Menjelang Agustus, persiapan pentas pun mengemuka. Rencananya, grup tari kreasi akan tampil membawakan tari Cokro pada peringatan Hari Kemerdekaan ke-80 sekaligus nanti pada agenda penutupan KKN PPM 12 UNNES. Beberapa anak terpilih untuk formasi inti, sisanya berperan sebagai flashmob dan pengiring musik tradisional. Mita dan Iib menyusun susunan lokasi penari, transisi, dan tata busana tradisional khas Desa Cokro. Setiap elemen dipilih agar menonjolkan kearifan lokal sekaligus memberi ruang gerak yang aman bagi penari pemula.

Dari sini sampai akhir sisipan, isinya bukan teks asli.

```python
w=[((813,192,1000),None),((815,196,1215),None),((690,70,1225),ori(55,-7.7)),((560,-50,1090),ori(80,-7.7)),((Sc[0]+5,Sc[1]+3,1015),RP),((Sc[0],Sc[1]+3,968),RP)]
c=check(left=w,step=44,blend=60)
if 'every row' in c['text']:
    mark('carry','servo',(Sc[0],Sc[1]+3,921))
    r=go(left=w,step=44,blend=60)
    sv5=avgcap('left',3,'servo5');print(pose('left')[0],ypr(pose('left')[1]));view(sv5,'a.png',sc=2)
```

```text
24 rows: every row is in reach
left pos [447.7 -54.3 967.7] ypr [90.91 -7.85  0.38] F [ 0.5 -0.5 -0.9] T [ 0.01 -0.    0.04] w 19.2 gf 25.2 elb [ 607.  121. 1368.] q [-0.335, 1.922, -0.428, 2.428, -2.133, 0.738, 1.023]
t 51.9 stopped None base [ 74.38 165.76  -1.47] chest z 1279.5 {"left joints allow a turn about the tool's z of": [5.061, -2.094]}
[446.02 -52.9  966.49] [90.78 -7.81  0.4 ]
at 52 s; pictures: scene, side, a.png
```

Menjelang sesi gladi resik pelatihan semakin intensif dalam dua minggu terakhir. Rencananya latihan tambahan digelar setiap hari menjelang sore, menyesuaikan jadwal pendidikan sekolah anak-anak. Suasana Joglo Latar Tjokro berubah menjadi hiruk-pikuk kreatif, lengkap dengan ornamen pentas dan lampu sorot seadanya. Malam hari pun mereka meninjau rekaman video latihan sendiri, mencari momen yang perlu diperbaiki. Inilah fase krusial, ketegangan dan kegembiraan bercampur, anak-anak belajar mengelola grogi sebelum pentas besar.

Saat hari H tiba nantinya. Panggung Joglo Latar Tjokro sedianya akan diramaikan lebih dari 200 warga desa, perangkat desa, dan keluarga penari. Gambaran lampu sorot temaram, alunan gamelan, dan semilir angin sore menciptakan suasana magis. Bayangan ketika musik dimulai, beberapa penari kecil berbaris dengan rapi, menampilkan gerak konsisten sekaligus luwes. Gerak tari kreasi mengalir dinamis, memadukan langkah ritmis dan pose dramatis. Mimpi tersebut terus membayang di angan anak anak peserta menari. Tepuk tangan dan sorak gembira membahana saat penutup latihan, menandai keberhasilan luar biasa bagi anak-anak dan dua relawan KKN.

Setelah latihan tari untuk pementasan, mata Mita dan Iib berkaca-kaca melihat transformasi anak-anak, dari yang semula canggung menjadi percaya diri. Anak-anak mengaku bangga dirinya nanti bisa menunjukkan kreativitas dan kearifan budaya lokal desa di depan banyak orang. Dampak program ini terlihat jelas, mereka semakin aktif percaya diri dalam mengekspresikan diri dan menghargai tradisi. Bagi Mita dan Iib, keberhasilan ini bukan sekadar soal teknik tari, melainkan perjalanan pemberdayaan dan penguatan karakter.

Pengabdian mahasiswa KKN UNNES di Joglo Latar Tjokro menorehkan kisah panjang tentang kesabaran, kreativitas, dan kolaborasi. Nilai-nilai budaya lokal diwariskan melalui rangkaian gerak, ikatan antar warga semakin kokoh, dan anak-anak desa menemukan panggung untuk bersuara. Jejak tapak kaki mungil di atas lantai joglo akan terus dikenang sebagai simbol semangat gotong royong. KKN PPM 12 UNNES ini bukan akhir, melainkan awal-awal bagi Desa Cokro menapaki jalan kemandirian budaya dan seni.